I understand the criticism made by Mr. Kentridge of the reality of the consent to the authority of the Jockey Club. The invitation to consent is very much on a take it or leave it basis. But I do not consider that this undermines the reality of the consent. Nearly all sports are subject to a body of rules to which an entrant must subscribe. These are necessary, as already observed, for the control and integrity of the sport concerned. In such a large industry as racing has become, I would suspect that all those actively and honestly engaged in it welcome the control of licensing and discipline exerted by the Jockey Club.
For these reasons I would hold that the decision of the Disciplinary Committee of the Jockey Club to disqualify Aliysa from the 1989 Oaks is not susceptible to judicial review.
As to Mr. Milmo’s assertion that the question of the Jockey Club’s susceptibility to judicial review must be answered on an all or nothing basis, I can only say as at present advised that I do not agree. . . While I do not say that particular circumstances would give a right to judicial review I do not discount the possibility that in some special circumstances the remedy might lie. If for example the Jockey Club failed to fulfil its obligations under the charter by making discriminatory rules, it may be that those affected would have a remedy in public law.
In the present appeal there is no hardship to the applicant in his being denied judicial review. If his complaint that the disciplinary committee acted unfairly is well-founded there is no reason why he should not proceed by writ seeking a declaration and an injunction. Having regard to the issues involved it may be a more convenient process. I would dismiss the appeal.’

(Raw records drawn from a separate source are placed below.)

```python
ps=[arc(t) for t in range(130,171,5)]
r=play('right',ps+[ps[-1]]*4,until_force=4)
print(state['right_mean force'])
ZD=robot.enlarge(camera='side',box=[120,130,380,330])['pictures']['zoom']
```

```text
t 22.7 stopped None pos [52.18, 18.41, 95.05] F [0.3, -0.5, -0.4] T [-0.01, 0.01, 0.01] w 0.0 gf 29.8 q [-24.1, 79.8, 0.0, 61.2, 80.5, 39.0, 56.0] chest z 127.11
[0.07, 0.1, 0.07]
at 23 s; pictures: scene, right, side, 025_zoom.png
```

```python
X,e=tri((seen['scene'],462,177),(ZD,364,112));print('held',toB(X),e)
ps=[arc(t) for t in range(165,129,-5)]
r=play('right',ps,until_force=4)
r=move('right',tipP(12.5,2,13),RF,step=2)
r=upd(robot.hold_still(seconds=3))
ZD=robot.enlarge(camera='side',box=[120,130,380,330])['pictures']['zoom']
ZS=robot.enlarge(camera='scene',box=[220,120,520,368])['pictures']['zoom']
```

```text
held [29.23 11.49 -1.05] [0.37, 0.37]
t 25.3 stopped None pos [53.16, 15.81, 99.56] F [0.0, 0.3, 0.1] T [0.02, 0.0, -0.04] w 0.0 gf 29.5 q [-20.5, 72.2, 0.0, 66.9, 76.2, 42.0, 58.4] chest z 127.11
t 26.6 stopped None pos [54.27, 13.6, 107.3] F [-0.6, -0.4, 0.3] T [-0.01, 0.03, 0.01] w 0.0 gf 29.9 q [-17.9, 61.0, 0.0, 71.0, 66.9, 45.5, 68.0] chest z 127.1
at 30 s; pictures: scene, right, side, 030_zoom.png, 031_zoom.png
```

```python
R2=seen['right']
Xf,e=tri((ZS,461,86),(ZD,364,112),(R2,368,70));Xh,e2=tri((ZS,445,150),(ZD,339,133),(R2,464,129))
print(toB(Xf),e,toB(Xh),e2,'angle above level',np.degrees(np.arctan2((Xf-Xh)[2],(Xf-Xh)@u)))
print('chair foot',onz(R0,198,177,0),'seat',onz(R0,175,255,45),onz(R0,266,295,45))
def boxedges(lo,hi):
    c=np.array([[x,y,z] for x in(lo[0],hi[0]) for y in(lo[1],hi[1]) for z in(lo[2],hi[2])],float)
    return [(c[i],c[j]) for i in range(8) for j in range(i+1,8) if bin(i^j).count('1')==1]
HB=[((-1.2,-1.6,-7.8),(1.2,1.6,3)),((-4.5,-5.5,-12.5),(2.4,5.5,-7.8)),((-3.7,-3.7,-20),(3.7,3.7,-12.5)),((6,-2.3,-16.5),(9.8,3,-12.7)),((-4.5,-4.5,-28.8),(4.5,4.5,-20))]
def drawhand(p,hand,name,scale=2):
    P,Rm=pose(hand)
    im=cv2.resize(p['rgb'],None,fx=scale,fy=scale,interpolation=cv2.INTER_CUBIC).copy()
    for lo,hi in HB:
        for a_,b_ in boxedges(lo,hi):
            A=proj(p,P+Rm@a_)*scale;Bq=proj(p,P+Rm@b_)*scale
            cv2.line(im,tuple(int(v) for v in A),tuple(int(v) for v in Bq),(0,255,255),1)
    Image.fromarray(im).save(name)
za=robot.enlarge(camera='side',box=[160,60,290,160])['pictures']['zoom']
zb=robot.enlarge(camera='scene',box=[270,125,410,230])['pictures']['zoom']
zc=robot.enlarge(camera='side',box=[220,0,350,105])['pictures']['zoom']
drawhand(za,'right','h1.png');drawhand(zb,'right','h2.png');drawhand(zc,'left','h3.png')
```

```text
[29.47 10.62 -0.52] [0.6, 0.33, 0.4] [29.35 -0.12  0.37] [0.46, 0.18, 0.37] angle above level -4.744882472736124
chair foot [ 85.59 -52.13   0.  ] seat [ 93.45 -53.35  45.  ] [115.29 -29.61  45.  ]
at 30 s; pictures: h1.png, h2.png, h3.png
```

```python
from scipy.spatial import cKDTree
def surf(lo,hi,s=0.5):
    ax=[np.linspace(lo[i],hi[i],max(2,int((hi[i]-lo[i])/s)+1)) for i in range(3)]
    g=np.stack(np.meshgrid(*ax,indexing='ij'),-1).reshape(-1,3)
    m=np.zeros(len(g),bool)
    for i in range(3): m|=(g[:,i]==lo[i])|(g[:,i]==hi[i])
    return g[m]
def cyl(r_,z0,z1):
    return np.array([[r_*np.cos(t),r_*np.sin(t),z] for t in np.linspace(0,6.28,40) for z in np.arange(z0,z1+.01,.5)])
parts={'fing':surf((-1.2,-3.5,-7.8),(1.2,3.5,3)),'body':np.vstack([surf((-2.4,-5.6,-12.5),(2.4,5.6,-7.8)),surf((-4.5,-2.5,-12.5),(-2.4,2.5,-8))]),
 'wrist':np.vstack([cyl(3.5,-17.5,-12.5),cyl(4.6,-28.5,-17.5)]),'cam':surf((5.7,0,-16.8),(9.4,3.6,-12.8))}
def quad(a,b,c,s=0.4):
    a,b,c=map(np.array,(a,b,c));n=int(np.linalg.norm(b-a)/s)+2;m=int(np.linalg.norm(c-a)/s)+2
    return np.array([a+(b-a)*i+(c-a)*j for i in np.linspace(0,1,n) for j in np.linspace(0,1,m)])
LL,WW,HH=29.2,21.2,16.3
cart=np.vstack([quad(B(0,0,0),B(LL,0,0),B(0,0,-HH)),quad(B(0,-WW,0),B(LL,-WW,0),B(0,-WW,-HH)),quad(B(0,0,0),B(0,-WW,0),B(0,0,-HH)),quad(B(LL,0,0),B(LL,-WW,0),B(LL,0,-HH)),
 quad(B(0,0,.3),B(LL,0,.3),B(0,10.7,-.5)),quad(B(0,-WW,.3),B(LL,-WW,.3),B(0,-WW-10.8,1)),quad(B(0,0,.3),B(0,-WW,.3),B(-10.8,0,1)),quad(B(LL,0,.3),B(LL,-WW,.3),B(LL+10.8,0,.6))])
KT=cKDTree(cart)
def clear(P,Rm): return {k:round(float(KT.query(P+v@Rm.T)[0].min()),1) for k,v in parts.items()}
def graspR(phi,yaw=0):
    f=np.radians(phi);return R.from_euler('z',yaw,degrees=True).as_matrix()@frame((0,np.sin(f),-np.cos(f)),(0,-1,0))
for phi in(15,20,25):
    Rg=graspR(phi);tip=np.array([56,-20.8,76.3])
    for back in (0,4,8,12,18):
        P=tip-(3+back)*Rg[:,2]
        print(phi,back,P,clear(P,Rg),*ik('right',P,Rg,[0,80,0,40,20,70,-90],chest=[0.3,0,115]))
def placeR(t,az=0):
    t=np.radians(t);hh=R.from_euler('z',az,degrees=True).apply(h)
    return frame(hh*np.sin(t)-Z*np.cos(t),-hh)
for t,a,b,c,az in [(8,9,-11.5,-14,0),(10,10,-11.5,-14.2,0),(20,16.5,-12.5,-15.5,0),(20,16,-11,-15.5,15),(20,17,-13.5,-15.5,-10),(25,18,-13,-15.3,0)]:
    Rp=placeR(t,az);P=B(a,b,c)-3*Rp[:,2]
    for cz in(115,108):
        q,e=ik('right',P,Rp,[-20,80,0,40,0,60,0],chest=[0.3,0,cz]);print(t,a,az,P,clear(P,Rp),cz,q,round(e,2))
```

Hoffmann LJ said: ‘It is true that in some countries there are statutory bodies which exercise at least some control over racing. It appears from Heatley v. Tasmanian Racing and Gaming Commission (1977) 137 C.L.R. 487 that this is the position in Tasmania and we were told that it was also true of certain of the United States. But different countries draw the line between public and private regulation in different places. The fact that certain functions of the Jockey Club could be exercised by a statutory body and that they are so exercised in some other countries does not make them governmental functions in England. The attitude of the English legislator to racing is much more akin to his attitude to religion (see Reg v Chief Rabbi of the United Hebrew Congregations of Great Britain and the Commonwealth, Ex parte Wachmann [1992] 1 WLR 1036): It is something to be encouraged but not the business of government.
All this leaves is the fact that the Jockey Club has power. But the mere fact of power, even over a substantial area of economic activity, is not enough. In a mixed economy, power may be private as well as public. Private power may affect the public interest and the livelihoods of many individuals. But that does not subject it to the rules of public law. If control is needed, it must be found in the law of contract, the doctrine of restraint of trade, the Restrictive Trade Practices Act 1976, articles 85 and 86 of the EEC Treaty and all the other instruments available in law for curbing the excesses of private power.
It may be that in some cases the remedies available in private law are inadequate. For example, in cases in which power is exercised unfairly against persons who have no contractual relationship with the private decision-making body, the court may not find it easy to fashion a cause of action to provide a remedy. In Nagle v Feilden [1966] 2 QB 633, for example, this court had to consider the Jockey Club’s refusal on grounds of sex to grant a trainer’s licence to a woman. She had no contract with the Jockey Club or (at that time) any other recognised cause of action, but this court said that it was arguable that she could still obtain a declaration and injunction. There is an improvisatory air about this solution and the possibility of obtaining an injunction has probably not survived Siskina (Owners of cargo lately laden on board) v Distos Compania Naviera SA[1979] AC 210.
It was recognition that there might be gaps in the private law that led Simon Brown J. in Reg v Jockey Club, Ex parte RAM Racecourses Ltd. [1993] 2 A11 ER 225 to suggest that case like Nagle v Feilden [1966] 2 QB 633, as well as certain others involving domestic bodies like the Football Association in Eastham v Newcastle United Football Club Ltd [1964] Ch 413 and a trade union in Breen v. Amalgamated Engineering Union [1971] 2 QB 175, ‘had they arisen today and not some years ago, would have found a natural home in judicial review proceedings.’ For my part, I must respectfully doubt whether this would be true. Trade unions have now had obligations of fairness imposed upon them by legislation, but I doubt whether, if this had not happened, the courts would have tried to fill the gap by subjecting them to public law. The decision of Rose J. in Reg v. Football Association Ltd, Ex parte Football League Ltd, The Times, 22 August 1991, which I found highly persuasive, shows that the same is probably true of the Football Association. I do not think that one should try to patch up the remedies available against domestic bodies by pretending that they are organs of government.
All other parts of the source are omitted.